David Cameron must remember the lessons of Bloody Sunday

In the aftermath of the riots that swept across England last week, the UK government must not rush to adopt draconian policing tactics.
Tom Griffin
13 August 2011

I learned of the London riots last week when I got back from a night out in Belfast only to be greeted by scenes of riot police and burning buses in Tottenham on the TV news. It felt like an uncanny vantage point from which to be watching part of my hometown in flames.

The sense of cognitive dissonance only grew the following evening on my return to a London that was witnessing calls for plastic bullets, troops on the streets and other measures whose disastrous consequences I had spent the previous week learning about.

This August marks the 40th anniversary of the introduction of internment without trial in Northern Ireland, perhaps the most draconian attempt to suppress civil unrest by a British government in modern times.The Féile an Phobail festival in West Belfast last week witnessed testimony from internees and the families of civilians killed during the period. The picture that emerged was one of a disastrous policy that exacerbated the Troubles for decades.

In a new departure, the Féile also heard from two ex-soldiers visiting West Belfast for the first time since the early 1970s as part of a delegation organised by the Tim Parry - Johnathan Ball Peace Centre in Warrington.

One of the visiting soldiers told the Andersonstown News:

“I understand probably I’m the first ex-Para to do such a thing as this  and I’m doing this partly as I feel there needs to be greater understanding in England as well as here as to what happened 40 years ago and to work with the communities and provide some answers and support to people who still have a lot of questions they wish to ask.”

It was a courageous step, largely unreported in Britain, which brought the ex-squaddies face to face with some raw and powerful emotions from the families of civilians, such as that of Joan Connolly, a 45-year-old mother of eight shot dead on 9 August 1971.

Connolly was one of 11 people killed by the Parachute Regiment in a single area of Belfast in the 36 hours following internment, an event that has become known as the Ballymurphy Massacre. Six months later the Paras would be deployed to Derry, over the objections of local security chiefs such as the RUC's Chief Superintendent Frank Lagan, for the operation that resulted in Bloody Sunday.

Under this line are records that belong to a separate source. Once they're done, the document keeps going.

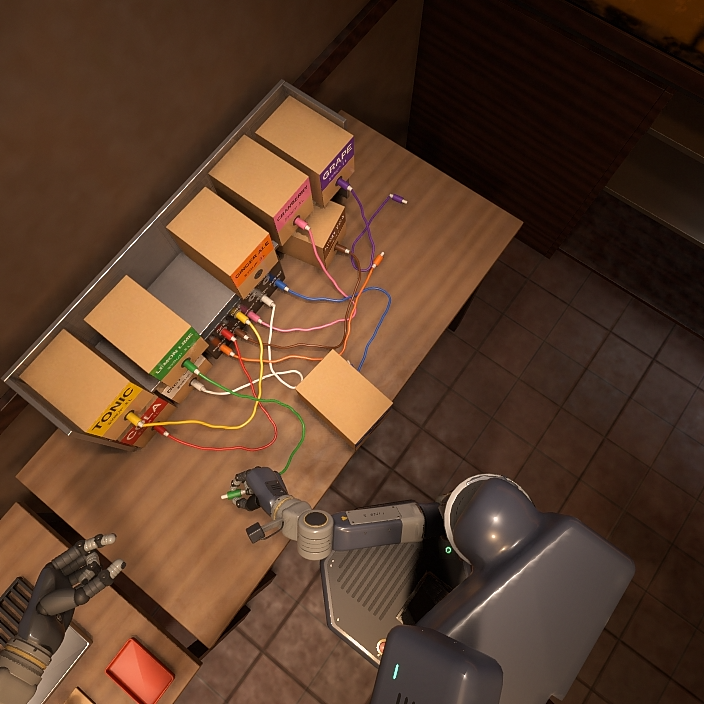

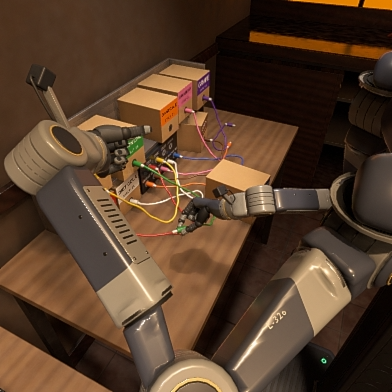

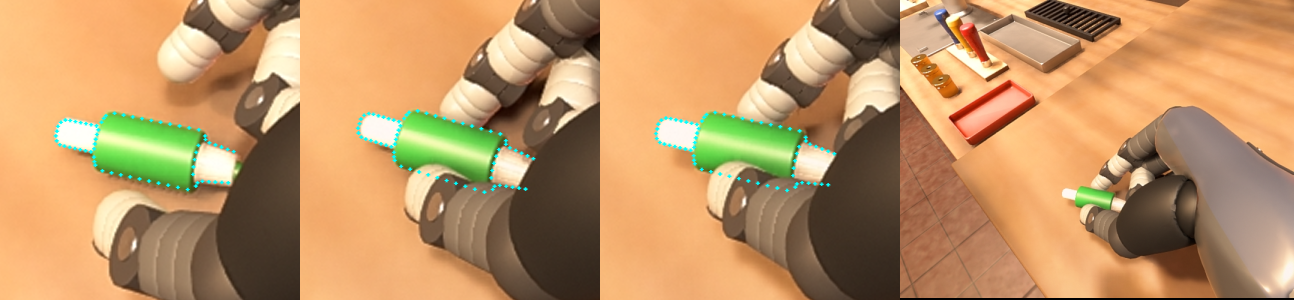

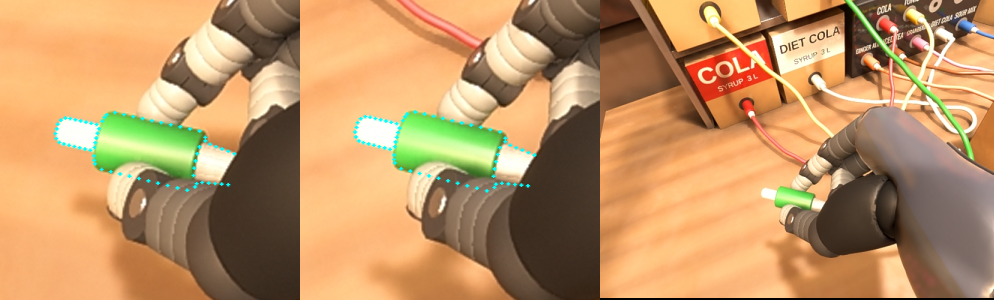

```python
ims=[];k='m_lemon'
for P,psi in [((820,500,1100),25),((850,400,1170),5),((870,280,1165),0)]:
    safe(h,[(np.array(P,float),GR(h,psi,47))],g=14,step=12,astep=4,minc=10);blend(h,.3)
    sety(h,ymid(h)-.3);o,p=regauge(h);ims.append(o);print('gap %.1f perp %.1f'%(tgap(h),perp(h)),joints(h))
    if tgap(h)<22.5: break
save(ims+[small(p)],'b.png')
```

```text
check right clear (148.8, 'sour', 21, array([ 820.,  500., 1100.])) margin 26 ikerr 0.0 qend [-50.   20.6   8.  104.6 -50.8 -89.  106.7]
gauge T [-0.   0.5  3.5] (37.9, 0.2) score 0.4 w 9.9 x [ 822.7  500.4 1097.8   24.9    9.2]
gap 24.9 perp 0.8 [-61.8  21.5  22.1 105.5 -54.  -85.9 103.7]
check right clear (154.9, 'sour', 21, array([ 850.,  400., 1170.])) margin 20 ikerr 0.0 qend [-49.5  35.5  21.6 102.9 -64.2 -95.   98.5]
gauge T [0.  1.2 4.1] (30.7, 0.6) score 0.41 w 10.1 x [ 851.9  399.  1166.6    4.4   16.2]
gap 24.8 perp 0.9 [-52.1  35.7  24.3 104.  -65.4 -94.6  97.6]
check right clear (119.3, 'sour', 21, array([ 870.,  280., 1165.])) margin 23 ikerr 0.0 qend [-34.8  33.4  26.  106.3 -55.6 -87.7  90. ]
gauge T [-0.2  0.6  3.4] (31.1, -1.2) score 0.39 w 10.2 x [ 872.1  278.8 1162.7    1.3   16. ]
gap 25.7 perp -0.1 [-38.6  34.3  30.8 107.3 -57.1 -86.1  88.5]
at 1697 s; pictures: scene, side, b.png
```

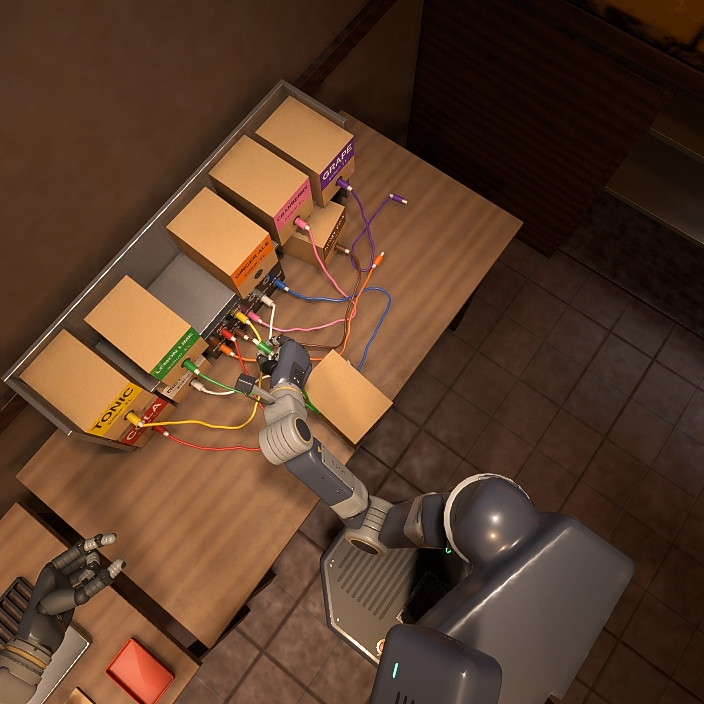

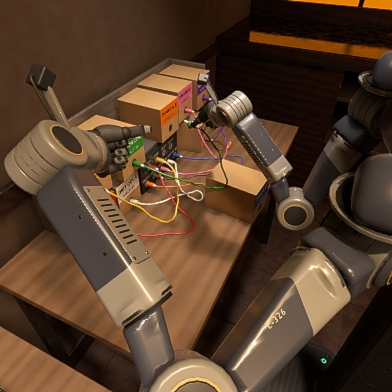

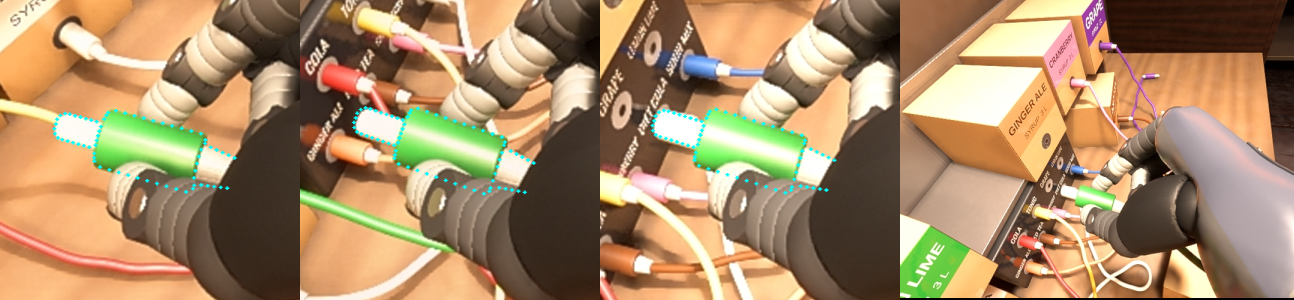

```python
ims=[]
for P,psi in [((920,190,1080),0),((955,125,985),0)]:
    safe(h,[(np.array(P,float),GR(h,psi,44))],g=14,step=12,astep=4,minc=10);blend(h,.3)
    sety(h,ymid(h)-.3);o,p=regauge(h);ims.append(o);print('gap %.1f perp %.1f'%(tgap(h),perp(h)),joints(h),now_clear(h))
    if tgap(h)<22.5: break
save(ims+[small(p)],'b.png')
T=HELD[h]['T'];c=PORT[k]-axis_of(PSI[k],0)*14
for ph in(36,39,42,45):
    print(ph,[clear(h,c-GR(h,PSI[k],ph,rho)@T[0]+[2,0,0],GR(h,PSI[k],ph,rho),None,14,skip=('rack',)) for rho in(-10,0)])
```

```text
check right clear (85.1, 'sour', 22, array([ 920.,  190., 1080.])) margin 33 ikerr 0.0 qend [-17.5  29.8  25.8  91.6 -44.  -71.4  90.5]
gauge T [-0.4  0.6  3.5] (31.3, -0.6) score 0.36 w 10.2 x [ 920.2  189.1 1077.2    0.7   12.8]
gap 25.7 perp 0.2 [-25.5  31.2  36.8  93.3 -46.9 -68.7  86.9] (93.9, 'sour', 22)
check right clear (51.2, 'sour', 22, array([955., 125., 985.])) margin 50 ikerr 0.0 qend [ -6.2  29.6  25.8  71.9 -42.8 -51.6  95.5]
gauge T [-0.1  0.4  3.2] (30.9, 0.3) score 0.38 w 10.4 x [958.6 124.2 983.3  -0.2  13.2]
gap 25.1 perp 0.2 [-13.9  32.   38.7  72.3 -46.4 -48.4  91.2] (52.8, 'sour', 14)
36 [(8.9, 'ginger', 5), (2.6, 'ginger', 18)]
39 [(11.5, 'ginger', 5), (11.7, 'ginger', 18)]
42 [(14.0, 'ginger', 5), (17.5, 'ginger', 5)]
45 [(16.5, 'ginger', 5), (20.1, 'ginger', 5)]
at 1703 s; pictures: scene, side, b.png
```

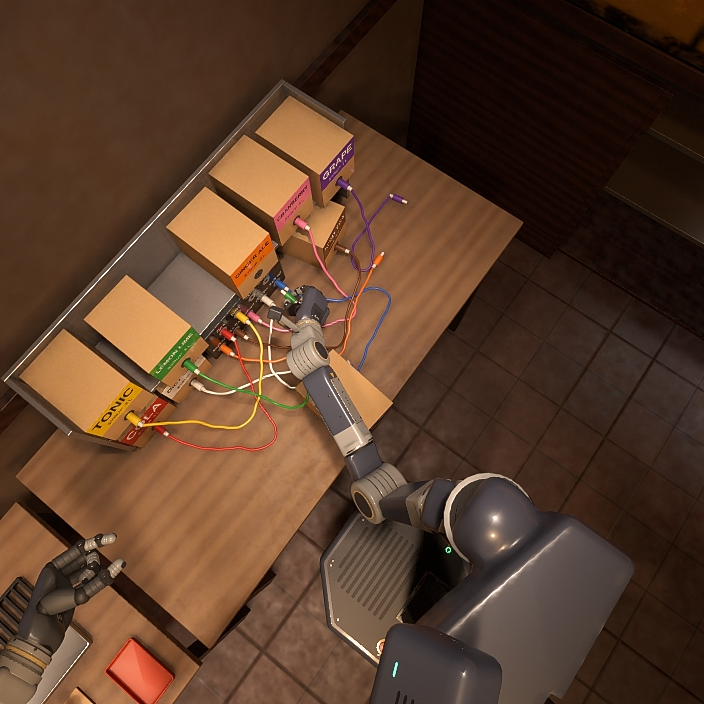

That disastrous decision is a precedent that David Cameron would be wise to consider before imposing militaristic solutions over the heads of policemen like Met Commissioner Tim Godwin or ACPO Chief Hugh Orde. Orde, it should be noted, was the head of the Police Service of Northern Ireland when it finally won broad support from nationalist politicians, a fragile achievement of a significance that is perhaps not fully appreciated at Westminster.

Of course, it would be easy to exaggerate the parallels between the riots that have swept London for the past week, and the chronic political violence that has shaped Northern Ireland thoughout its history. Nevertheless, there are lessons to be learned.

Another significant event at the Féile, again largely ignored in the British media, illustrated the dangers of endorsing a vigilante backlash.

The Pat Finucane Centre presented the results of a trawl through the National Archives, which showed how the history of the Ulster Defence Regiment was shaped by an official desire to co-opt militant loyalism.

The policy of using the UDR to contain the danger of a "Protestant backlash" was such that little attempt was made to weed out loyalist paramilitaries from the Regiment, even when infiltration was recognised. Indeed, the decision to form full-time UDR battalions was actually made as a result of a meeting with the Ulster Workers Council in which the main loyalist paramilitary organisations were represented. 

The official documents show that the UDR in Belfast was heavily infiltrated by the Ulster Volunteer Force, at a time when one of its soldiers was operating as a member of the notorious Shankill Butchers gang.

England's cities have nothing approaching Northern Ireland's stark sectarian divide. Nevertheless, the episode underlines the danger of any official connivance in the kind of vigilantism promoted by the English Defence League in places like Eltham.

Having received widespread acclaim for his reaction to the Saville report, it would be a tragedy if David Cameron were to make the same mistakes as Ted Heath and Brian Faulkner in imposing politically-inspired security policies that could make a bad situation worse.